Just because you wish someone was not there does not make him go away. It is almost as though Kathleen Wynne and her Ontario Liberals do not know what to do about Opposition Leader Tiny Tim Hudak. It is not that Timmy is an in-your-face type of guy. He is more like a yapping dog outside your window when you are trying to take a nap. He is more of an annoyance.
But Wynne and her friends need to pay some attention to him. First of all, just because he thinks an idea’s time has come does not necessarily mean that it is a bad idea. He probably got the idea about selling the Liquor Control Board of Ontario (LCBO) from a good Liberal. For example, this liberal thinks the time is well past due to turn around the entire stupid way we sell alcohol in this province. It is not only narrow-minded, archaic, inefficient and a bad use of political effort but it shows the political inertia of our province. Timmy is absolutely correct when he says we could make more money from a liberalized and privatized approach.
All that Premier Wynne and Finance Minister Sousa are proving is that they do not understand the modern world. This is not the 1920s in Ontario when you had to please the Orange Lodge and the Women’s Christian Temperance Union. If they do not get in touch with the realities of the 21st Century, they are going to be gone and forgotten whenever we get this province to the polls.
Are these people so busy obeying the dictates of NDP Leader Andrea Horwath that they cannot give a nod to poor little Timmy? If the NDP in Ontario ever realize the harm that Horwath is doing to them, they will be waving red flags, occupying Queen’s Park and having a Socialist Spring in Ontario.
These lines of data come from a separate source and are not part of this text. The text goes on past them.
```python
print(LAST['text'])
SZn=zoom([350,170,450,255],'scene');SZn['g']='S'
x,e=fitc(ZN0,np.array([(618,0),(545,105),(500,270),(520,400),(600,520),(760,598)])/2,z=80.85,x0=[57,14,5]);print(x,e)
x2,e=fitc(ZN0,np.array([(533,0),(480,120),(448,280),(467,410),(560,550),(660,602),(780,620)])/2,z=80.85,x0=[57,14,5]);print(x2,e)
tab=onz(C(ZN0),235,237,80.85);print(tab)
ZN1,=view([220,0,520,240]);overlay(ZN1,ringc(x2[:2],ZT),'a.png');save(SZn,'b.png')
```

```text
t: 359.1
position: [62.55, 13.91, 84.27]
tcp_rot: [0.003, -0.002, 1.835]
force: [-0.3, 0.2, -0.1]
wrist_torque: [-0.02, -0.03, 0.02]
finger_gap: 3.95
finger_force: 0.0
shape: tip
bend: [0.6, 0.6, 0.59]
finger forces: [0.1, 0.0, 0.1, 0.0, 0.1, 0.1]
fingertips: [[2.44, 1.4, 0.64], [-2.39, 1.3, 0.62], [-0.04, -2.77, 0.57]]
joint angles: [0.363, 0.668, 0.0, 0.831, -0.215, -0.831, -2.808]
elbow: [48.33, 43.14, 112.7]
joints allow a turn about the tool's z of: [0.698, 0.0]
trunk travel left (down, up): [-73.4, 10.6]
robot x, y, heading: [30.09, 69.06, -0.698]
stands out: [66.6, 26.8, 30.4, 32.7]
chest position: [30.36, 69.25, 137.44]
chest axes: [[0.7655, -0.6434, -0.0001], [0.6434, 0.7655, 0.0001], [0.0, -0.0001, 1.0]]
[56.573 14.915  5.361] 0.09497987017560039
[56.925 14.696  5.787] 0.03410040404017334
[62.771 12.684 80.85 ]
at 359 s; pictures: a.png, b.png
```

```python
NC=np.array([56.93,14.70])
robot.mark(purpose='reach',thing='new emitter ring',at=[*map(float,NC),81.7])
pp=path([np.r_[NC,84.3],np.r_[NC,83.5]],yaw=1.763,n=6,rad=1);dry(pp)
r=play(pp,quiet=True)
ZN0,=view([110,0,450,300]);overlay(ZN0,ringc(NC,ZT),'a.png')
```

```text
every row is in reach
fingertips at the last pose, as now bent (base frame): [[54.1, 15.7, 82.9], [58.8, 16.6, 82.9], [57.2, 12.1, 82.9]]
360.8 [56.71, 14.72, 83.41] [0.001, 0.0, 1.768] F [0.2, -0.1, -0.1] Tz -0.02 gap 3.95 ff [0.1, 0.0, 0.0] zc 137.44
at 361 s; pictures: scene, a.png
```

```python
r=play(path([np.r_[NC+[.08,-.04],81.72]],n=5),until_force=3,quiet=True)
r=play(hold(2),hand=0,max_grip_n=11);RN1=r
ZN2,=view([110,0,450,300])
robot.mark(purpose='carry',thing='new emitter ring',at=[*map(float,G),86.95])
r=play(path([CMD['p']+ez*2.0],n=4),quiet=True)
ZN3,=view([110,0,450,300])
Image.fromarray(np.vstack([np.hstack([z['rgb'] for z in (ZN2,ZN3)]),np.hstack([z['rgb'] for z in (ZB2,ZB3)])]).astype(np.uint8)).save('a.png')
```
Forgiving the waste of hundreds of millions on cancelled gas-powered electrical plants for a maybe reduction in car insurance rates is the saddest tale in Ontario in many years.
Neither Wynne nor Sousa seem to have a clue what Timmy is going on about. All he is saying is that convenient, neighbourhood access to alcoholic beverages means more revenue for the government. You do not have to be an economist to understand that. People would buy smaller packages if they were convenient. Smaller packages offer more tax percentage than larger packages, more people are employed, less binge drinking, easier policing and less medical concerns with alcohol.
In this argument, Timmy is on the side of the angels.